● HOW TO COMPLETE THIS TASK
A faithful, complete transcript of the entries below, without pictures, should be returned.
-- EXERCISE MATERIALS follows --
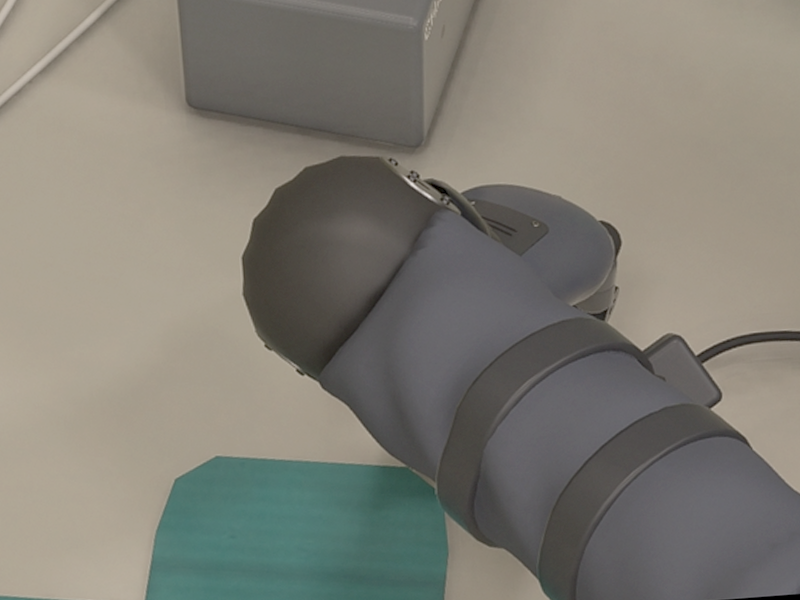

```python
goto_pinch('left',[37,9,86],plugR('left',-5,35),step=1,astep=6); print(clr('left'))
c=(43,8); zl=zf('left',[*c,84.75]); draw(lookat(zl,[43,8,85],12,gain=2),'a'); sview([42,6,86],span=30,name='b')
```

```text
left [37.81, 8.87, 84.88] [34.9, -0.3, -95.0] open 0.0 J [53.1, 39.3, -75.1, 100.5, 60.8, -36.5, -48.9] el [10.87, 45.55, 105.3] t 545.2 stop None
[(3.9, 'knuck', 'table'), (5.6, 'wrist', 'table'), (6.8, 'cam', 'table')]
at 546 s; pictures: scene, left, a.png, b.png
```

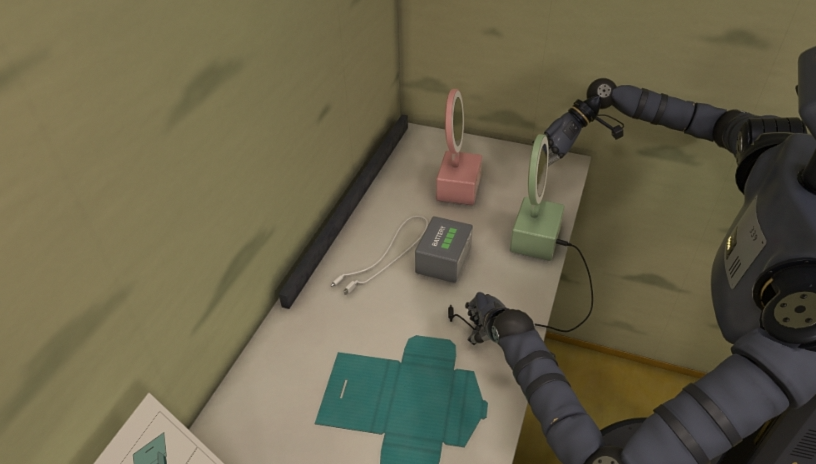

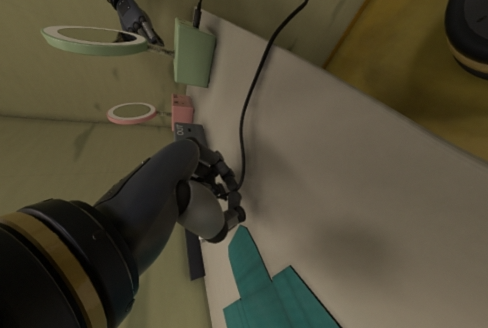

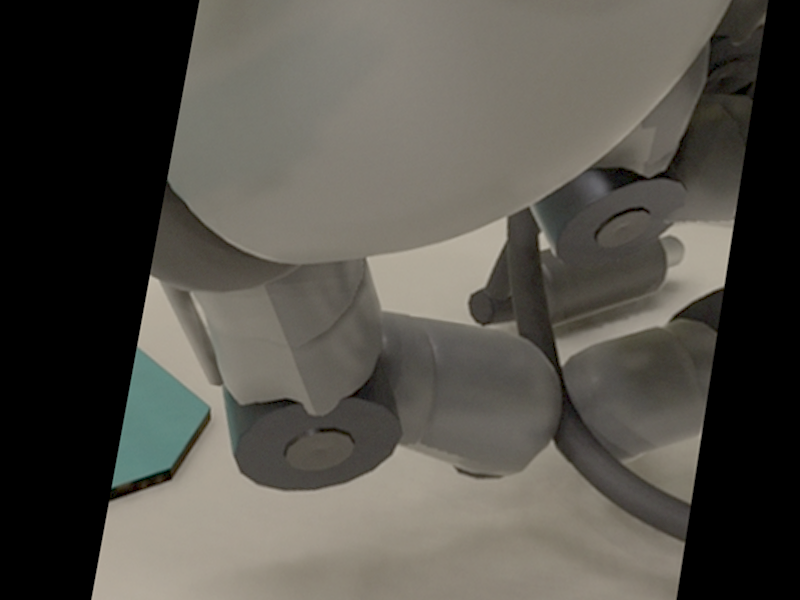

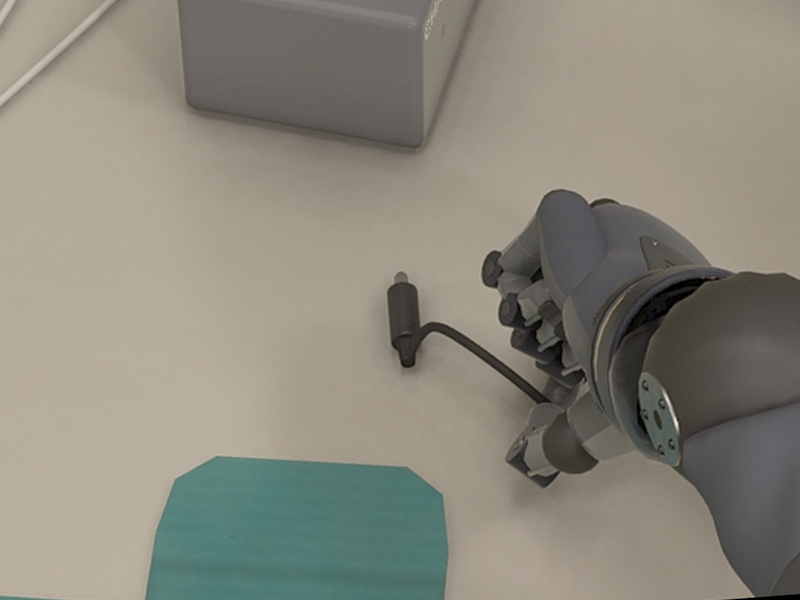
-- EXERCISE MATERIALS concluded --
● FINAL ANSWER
```python
goto_pinch('left',[37,9,86],plugR('left',-5,35),step=1,astep=6); print(clr('left'))
c=(43,8); zl=zf('left',[*c,84.75]); draw(lookat(zl,[43,8,85],12,gain=2),'a'); sview([42,6,86],span=30,name='b')
```

```text
left [37.81, 8.87, 84.88] [34.9, -0.3, -95.0] open 0.0 J [53.1, 39.3, -75.1, 100.5, 60.8, -36.5, -48.9] el [10.87, 45.55, 105.3] t 545.2 stop None
[(3.9, 'knuck', 'table'), (5.6, 'wrist', 'table'), (6.8, 'cam', 'table')]
at 546 s; pictures: scene, left, a.png, b.png
```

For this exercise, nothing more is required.